There can be adjacent physical operators that are both codegen'd but are in 
separate codegen stages. Some of this is due to hacky implementation details, 
such as the case with SortMergeJoin and its Sort inputs -- they're hard coded 
to be split into separate stages although both are codegen'd.
When printing out the explain output of the physical plan, you'd only see the 
codegen'd physical operators annotated with a preceding star ('*') but would 
have no way to figure out if they're in the same stage.

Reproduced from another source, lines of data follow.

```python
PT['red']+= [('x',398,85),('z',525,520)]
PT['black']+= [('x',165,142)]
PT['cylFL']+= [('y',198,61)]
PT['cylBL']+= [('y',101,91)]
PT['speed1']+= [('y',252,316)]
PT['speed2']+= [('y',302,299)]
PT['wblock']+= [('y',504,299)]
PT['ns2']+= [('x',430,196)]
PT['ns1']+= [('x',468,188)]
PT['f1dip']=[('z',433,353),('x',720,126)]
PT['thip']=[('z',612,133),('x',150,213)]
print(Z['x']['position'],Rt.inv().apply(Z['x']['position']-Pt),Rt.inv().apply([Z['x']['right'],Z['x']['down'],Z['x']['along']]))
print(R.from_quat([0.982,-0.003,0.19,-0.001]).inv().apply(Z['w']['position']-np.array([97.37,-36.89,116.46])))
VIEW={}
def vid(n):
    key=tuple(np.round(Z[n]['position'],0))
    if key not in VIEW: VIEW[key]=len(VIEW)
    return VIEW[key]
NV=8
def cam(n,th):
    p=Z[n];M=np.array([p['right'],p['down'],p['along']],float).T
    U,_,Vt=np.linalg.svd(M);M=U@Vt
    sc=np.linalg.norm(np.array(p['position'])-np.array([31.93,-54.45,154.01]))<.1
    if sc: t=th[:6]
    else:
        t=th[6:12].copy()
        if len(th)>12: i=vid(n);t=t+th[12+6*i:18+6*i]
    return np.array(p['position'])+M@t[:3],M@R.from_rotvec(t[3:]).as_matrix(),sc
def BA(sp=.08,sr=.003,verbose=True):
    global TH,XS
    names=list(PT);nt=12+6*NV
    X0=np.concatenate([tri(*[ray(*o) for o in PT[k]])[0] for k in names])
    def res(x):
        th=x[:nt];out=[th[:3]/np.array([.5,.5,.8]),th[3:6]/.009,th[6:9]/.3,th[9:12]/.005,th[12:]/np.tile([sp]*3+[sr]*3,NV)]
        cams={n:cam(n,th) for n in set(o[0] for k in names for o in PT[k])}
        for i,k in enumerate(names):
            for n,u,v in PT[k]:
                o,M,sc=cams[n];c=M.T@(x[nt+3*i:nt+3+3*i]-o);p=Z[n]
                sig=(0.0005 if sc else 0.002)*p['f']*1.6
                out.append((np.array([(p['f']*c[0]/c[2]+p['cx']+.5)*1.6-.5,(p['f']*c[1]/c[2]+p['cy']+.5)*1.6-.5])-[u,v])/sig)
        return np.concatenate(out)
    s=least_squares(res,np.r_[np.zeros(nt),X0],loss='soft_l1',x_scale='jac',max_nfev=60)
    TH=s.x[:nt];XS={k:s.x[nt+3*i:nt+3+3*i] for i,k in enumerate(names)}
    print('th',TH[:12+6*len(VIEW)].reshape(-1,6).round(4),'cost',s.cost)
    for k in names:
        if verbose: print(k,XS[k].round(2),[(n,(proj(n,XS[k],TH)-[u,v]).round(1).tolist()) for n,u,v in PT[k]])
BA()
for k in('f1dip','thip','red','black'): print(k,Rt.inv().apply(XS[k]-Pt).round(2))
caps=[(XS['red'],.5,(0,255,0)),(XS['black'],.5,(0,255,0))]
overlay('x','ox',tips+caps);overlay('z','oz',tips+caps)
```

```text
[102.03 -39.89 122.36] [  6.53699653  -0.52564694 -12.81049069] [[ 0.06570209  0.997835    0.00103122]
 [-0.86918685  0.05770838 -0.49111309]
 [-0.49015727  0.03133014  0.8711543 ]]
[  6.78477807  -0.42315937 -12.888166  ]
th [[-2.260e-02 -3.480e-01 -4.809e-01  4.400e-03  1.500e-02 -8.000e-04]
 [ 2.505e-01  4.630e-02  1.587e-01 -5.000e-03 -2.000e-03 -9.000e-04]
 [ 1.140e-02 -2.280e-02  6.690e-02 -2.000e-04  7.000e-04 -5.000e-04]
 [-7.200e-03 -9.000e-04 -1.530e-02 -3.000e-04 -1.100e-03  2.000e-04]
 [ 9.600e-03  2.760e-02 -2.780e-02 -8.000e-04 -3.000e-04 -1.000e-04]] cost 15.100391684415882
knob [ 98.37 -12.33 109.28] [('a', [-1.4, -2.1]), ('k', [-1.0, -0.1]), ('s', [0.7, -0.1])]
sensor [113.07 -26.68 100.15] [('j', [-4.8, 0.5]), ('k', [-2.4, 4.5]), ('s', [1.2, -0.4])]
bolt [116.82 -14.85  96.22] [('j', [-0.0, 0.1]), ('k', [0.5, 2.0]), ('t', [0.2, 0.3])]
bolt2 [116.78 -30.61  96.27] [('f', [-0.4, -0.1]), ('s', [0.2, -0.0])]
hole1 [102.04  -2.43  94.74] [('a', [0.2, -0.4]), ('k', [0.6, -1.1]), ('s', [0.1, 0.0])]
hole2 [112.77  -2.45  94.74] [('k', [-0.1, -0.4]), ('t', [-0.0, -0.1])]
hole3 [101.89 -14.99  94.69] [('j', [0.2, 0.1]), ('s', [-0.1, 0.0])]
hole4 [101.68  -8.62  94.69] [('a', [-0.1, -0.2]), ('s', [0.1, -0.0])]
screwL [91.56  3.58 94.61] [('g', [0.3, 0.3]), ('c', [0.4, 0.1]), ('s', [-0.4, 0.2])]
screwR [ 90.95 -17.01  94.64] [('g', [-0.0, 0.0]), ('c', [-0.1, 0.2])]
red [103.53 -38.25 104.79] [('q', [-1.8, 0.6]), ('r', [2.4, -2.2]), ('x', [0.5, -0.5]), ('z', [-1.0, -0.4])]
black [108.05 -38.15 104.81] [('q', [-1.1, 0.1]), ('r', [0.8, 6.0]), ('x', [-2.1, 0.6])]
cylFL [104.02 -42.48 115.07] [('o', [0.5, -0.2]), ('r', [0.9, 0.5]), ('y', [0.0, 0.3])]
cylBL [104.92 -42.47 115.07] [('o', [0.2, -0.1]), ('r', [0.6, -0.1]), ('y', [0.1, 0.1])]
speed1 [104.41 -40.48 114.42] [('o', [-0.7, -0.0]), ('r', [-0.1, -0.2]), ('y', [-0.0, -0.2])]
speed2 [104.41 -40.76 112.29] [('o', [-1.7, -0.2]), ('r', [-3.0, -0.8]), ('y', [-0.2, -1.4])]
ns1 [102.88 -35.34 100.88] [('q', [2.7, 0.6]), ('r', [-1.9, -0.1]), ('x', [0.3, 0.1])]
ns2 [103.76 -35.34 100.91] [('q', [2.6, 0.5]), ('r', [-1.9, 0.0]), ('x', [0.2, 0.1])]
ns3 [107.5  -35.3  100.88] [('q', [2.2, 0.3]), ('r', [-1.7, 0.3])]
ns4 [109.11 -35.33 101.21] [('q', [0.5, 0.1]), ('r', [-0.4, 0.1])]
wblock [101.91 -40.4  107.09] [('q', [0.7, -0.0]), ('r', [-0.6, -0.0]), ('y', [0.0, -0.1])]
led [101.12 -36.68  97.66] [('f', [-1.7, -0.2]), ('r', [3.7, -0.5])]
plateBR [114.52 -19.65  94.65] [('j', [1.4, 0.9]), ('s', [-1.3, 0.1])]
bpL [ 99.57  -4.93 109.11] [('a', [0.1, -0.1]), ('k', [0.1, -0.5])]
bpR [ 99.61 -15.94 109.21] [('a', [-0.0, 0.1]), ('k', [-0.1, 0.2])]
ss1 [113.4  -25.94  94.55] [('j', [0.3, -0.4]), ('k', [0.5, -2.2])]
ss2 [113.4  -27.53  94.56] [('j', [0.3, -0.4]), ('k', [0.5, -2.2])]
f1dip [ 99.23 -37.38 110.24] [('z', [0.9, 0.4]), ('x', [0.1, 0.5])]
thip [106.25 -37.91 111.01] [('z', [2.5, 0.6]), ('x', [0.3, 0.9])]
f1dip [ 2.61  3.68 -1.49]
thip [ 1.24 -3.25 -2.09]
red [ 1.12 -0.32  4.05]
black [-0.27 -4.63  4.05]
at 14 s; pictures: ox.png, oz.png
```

2. Performance/error diagnosis
The generated code has class/method names that are hard to differentiate 
between queries or even between codegen stages within the same query. If we use 
a Java-level profiler to collect profiles, or if we encounter a Java-level 
exception with a stack trace in it, it's really hard to tell which part of a 
query it's at.
By introducing a per-query codegen stage ID, we'd at least be able to know 
which codegen stage (and in turn, which group of physical operators) was a 
profile tick or an exception happened.

The reason why this proposal uses a per-query ID is because it's stable within 
a query, so that multiple runs of the same query will see the same resulting 
IDs. This both benefits understandability for users, and also it plays well 
with the codegen cache in Spark SQL which uses the generated source code as the 
key.

The downside to using per-query IDs as opposed to a per-session or globally 
incrementing ID is of course we can't tell apart different query runs with this 
ID alone. But for now I believe this is a good enough tradeoff.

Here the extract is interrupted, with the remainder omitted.